The results of this study will primarily be communicated through presentations in scientific conferences and through publications in the high-impact journals. We will communicate with relevant industrial partners both directly; for instance, with our collaborators - Novacta Biosystems of Welwyn Garden City, Syngenta and Unilever - and via the meetings of the Bioprocess Research Industry Club (BRIC). In year three of the Project, we will organise a half-day meeting to explain our research to interested industrial scientists. This meeting will be held in Cambridge; the Science Parks surrounding the city contain the UK's largest concentration of small and medium-sized companies involved in the biotechnological and biomedical industries, and major companies such as GSK, Unilever and Pfizer in easy reach. Two alumni from the Oliver laboratory are employed by Novacta, and another is at Pfizer, Abingdon. However, we will also provide a video link to facilitate the participation of those who are unable to travel to Cambridge. We will ask Cambridge Enterprise (the University's Technology Transfer company, see below) to sponsor this event.

We will also communicate with the industry via the web-site of the Cambridge Systems Biology Centre and data will be available there as well as at public repositories (e.g. ArrayExpress and MetaboLights at the EBI).

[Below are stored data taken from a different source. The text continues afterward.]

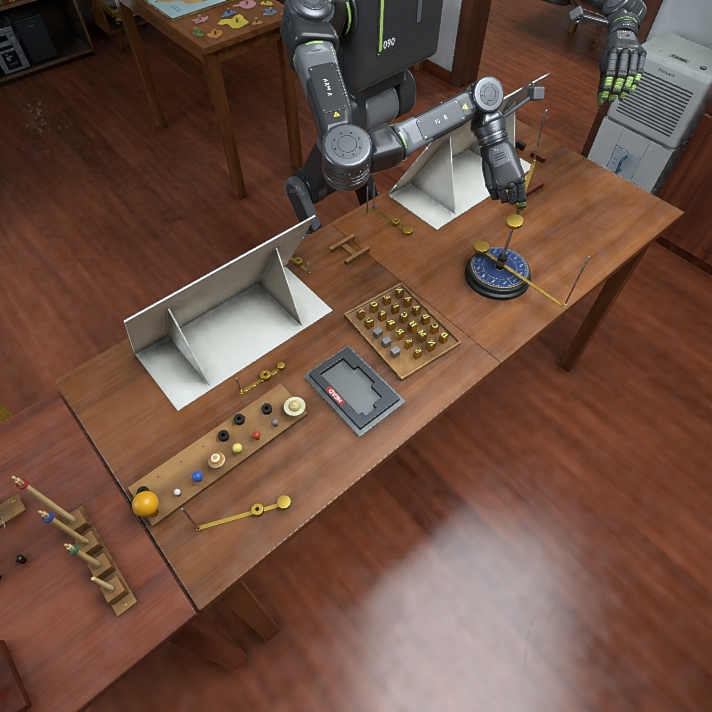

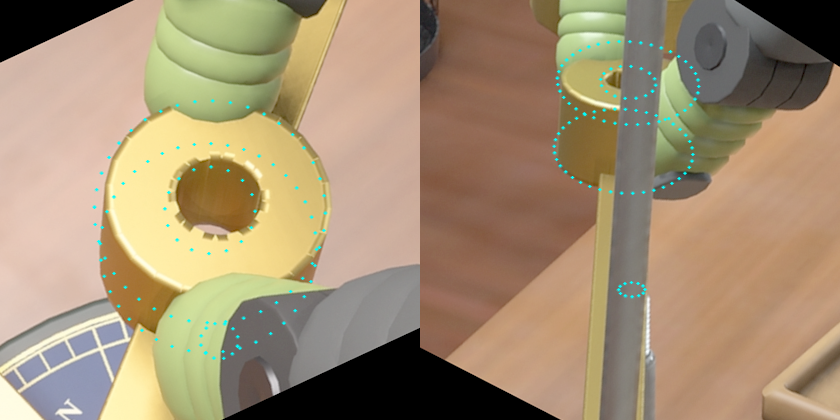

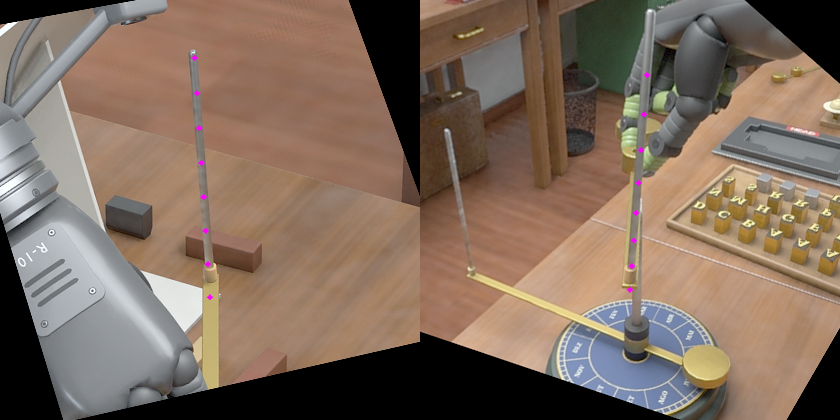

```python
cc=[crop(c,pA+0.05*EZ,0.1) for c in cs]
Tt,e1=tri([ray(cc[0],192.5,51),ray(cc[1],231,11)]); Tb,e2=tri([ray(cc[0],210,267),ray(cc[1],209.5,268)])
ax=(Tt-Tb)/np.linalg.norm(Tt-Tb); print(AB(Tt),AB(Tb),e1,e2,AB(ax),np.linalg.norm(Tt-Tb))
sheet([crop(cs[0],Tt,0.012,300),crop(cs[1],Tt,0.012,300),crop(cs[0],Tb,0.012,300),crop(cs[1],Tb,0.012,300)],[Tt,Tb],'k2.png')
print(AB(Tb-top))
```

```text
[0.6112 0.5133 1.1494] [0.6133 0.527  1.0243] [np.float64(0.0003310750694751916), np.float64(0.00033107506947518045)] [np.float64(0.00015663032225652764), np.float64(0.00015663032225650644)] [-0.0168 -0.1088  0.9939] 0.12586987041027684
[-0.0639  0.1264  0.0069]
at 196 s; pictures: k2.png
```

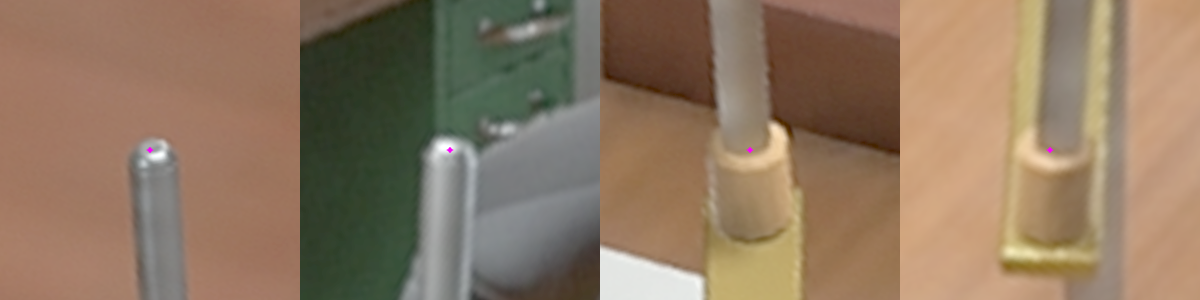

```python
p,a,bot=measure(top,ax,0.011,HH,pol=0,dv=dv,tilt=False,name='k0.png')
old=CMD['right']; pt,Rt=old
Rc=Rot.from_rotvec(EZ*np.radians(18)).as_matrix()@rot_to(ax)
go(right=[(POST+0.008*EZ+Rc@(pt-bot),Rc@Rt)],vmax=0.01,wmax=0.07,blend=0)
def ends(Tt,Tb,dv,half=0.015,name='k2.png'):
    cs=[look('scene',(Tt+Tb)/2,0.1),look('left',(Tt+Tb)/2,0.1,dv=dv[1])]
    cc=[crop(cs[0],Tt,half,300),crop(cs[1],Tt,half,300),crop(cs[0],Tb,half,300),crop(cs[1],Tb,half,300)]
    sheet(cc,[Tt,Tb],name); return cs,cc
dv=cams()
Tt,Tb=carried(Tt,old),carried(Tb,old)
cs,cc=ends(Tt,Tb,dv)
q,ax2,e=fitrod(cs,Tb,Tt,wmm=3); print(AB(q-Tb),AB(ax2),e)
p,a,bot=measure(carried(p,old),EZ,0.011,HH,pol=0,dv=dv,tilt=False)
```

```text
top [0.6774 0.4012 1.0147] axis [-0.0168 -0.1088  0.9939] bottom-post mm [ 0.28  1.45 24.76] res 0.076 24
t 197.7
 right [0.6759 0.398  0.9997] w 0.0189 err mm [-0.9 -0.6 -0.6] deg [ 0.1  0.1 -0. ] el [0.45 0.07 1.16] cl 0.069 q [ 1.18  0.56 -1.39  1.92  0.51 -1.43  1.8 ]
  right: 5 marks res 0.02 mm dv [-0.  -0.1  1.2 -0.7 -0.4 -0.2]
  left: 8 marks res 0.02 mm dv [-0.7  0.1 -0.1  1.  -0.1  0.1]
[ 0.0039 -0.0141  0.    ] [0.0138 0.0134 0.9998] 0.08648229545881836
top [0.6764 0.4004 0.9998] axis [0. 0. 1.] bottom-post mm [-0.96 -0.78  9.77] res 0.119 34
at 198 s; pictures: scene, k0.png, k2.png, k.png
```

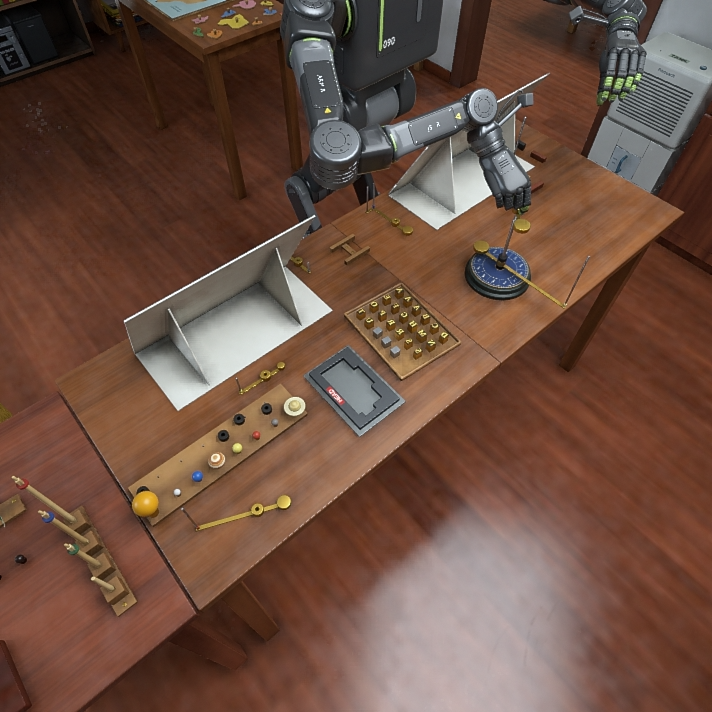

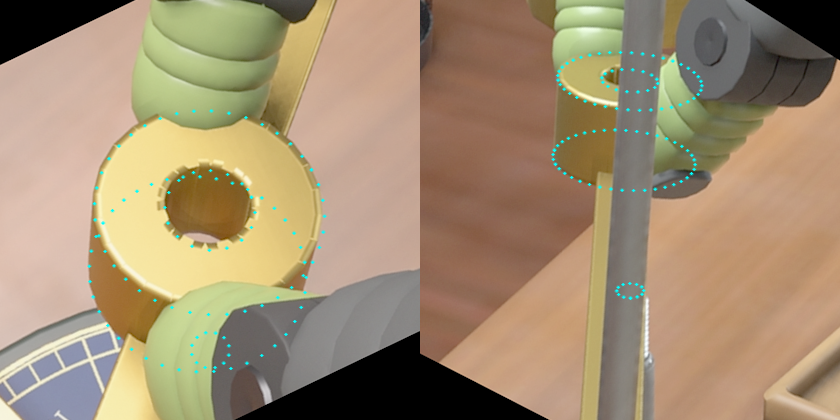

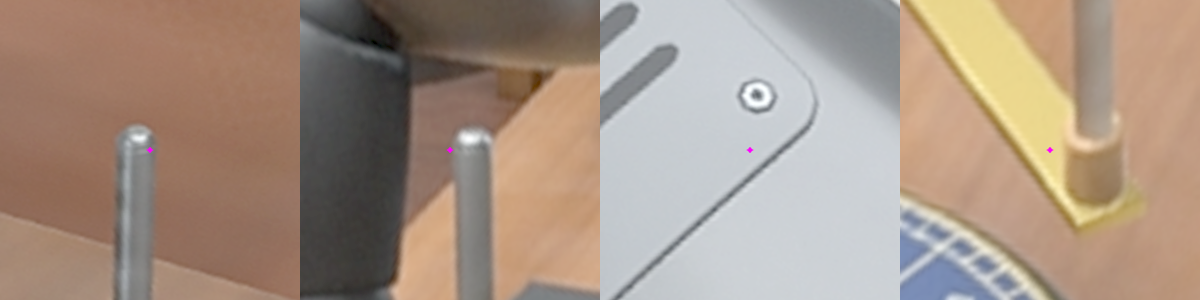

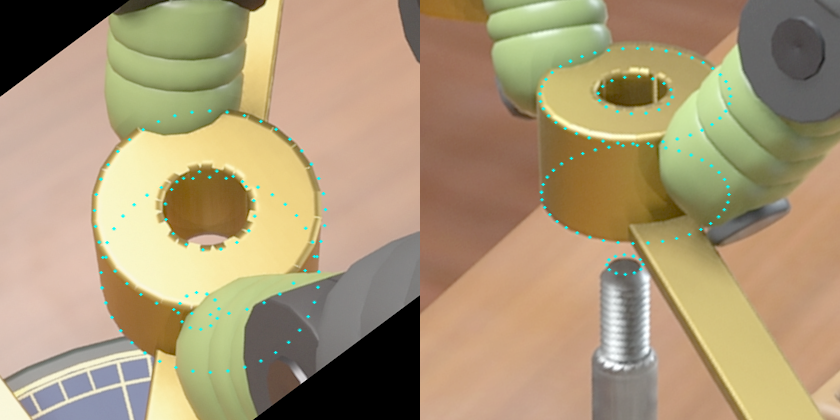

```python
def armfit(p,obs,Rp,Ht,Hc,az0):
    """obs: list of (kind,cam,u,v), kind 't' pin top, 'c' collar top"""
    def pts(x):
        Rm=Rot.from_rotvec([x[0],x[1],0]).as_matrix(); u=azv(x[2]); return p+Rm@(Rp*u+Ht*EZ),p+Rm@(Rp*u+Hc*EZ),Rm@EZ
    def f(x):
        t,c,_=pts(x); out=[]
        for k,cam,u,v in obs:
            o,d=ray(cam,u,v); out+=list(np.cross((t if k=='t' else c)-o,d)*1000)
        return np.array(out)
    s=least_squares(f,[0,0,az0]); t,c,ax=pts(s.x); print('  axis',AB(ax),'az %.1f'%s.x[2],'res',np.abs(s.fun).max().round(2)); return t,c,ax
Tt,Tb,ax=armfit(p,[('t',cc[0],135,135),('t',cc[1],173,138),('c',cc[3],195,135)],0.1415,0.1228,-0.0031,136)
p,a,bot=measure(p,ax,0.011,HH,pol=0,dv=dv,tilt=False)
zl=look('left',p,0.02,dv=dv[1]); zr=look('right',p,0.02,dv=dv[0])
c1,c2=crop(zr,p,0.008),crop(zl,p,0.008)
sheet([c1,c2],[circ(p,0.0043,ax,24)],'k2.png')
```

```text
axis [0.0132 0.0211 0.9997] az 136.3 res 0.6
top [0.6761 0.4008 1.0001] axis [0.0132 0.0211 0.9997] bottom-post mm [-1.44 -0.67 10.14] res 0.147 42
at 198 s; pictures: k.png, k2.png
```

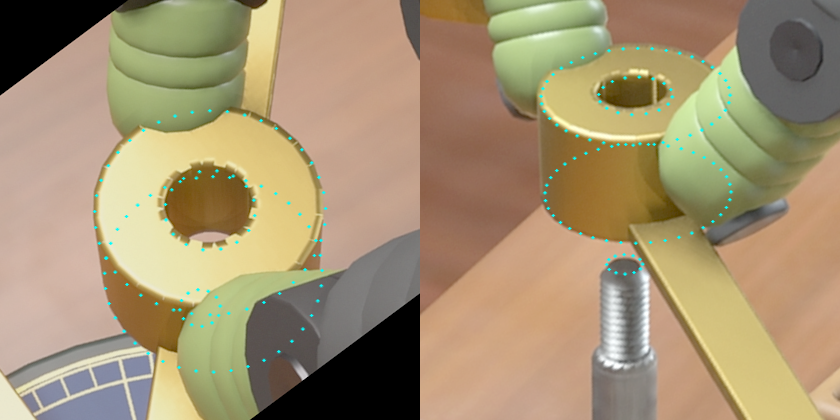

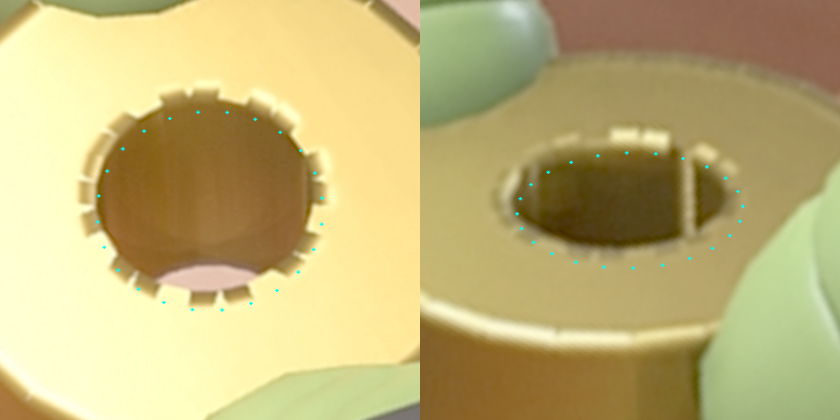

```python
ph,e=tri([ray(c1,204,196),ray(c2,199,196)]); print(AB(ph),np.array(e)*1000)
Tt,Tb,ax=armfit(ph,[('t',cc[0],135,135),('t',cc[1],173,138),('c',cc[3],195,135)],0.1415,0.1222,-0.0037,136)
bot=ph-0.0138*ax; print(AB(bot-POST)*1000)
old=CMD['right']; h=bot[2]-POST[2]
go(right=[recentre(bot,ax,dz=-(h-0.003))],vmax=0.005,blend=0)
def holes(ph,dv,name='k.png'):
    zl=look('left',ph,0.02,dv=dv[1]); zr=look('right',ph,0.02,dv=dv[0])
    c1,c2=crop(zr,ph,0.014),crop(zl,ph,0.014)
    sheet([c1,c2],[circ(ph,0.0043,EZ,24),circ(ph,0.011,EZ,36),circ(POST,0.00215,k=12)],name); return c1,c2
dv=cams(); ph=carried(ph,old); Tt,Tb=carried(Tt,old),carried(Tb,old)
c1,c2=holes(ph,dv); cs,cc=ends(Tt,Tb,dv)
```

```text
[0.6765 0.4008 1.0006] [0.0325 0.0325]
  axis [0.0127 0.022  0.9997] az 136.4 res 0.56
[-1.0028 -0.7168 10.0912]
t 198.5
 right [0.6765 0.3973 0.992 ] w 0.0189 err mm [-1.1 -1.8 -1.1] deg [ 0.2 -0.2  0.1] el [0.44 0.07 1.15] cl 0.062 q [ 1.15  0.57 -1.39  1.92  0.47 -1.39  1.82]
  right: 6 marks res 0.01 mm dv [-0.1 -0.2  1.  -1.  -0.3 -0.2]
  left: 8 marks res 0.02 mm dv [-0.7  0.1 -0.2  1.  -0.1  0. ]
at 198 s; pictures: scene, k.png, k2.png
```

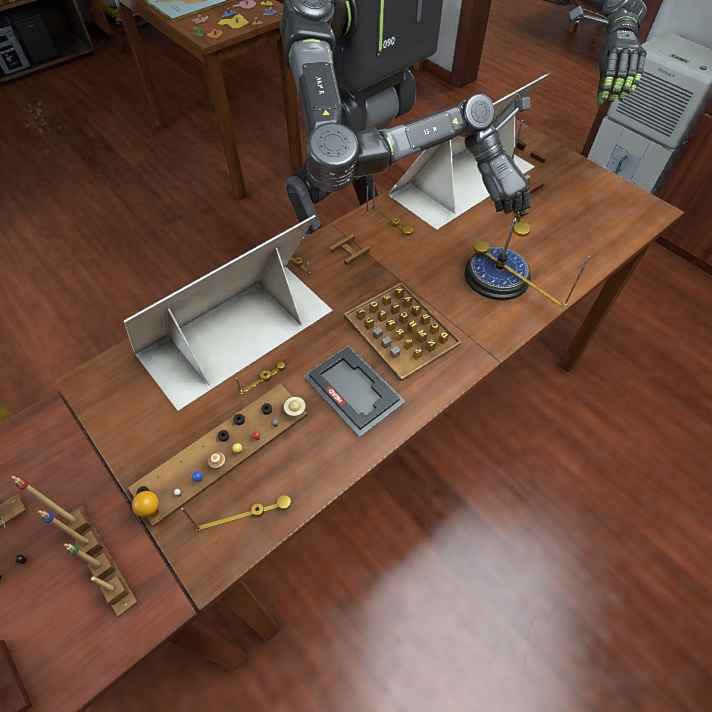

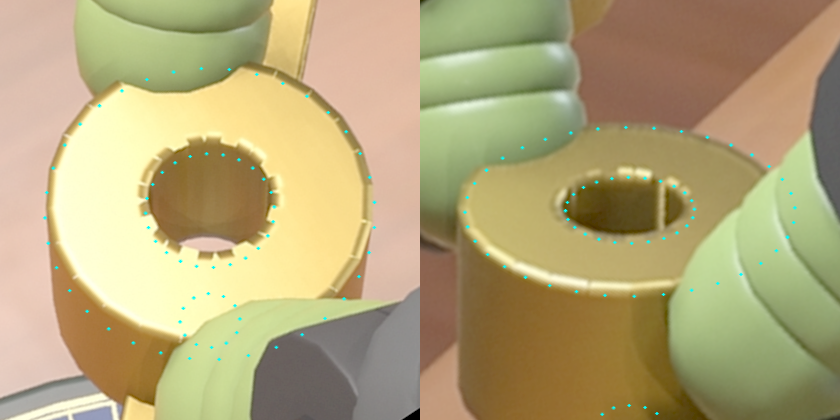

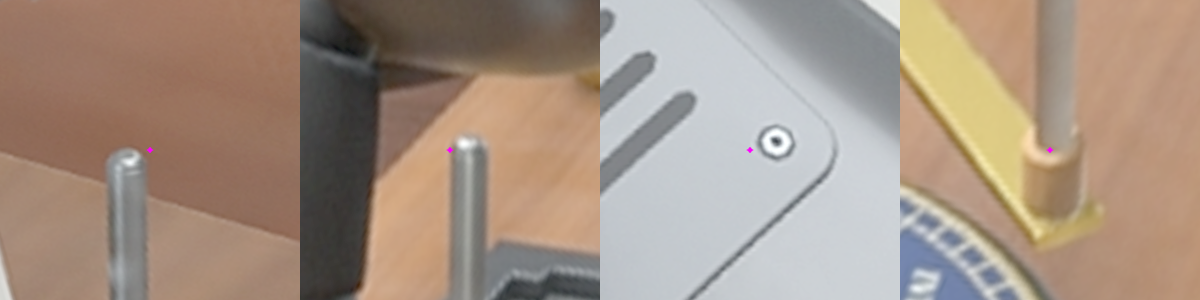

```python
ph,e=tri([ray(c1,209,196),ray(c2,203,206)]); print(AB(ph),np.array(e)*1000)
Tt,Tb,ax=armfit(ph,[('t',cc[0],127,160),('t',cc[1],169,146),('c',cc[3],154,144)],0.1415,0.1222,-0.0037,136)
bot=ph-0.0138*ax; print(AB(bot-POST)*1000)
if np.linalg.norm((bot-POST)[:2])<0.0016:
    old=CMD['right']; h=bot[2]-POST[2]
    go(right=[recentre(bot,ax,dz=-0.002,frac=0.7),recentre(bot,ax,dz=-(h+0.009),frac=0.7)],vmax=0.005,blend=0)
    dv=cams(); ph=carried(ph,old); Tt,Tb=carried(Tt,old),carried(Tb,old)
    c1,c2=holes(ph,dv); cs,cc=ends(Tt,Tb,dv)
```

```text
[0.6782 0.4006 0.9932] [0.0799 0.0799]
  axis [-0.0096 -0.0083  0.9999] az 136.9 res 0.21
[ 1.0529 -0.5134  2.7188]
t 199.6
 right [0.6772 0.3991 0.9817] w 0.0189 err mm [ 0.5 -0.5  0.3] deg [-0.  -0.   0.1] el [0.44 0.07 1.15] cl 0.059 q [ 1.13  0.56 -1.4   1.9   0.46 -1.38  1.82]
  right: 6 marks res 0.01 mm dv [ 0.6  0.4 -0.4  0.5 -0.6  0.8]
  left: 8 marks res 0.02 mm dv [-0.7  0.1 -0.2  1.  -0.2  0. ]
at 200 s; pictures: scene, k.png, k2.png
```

Our laboratories regularly contribute to Cambridge Science Week and we will communicate this project to the wider public by that route and through summer placements for 6th Form students. Currently, SGO has regular placement plans for summer students from the John Fisher School (Peaks Hill, Purley, Surrey, CR2 6BN). We will also exploit the Cambridge Press Office and the 'Naked Scientist' radio programme to communicate our work.

Cambridge Enterprise will be responsible for protecting any Intellectual Property arising from the research. The University's technology transfer company has been very successful at facilitating the application of research both through licensing and supporting spin-out companies, including three from our own Department - Kudos, Astex, and Biotica.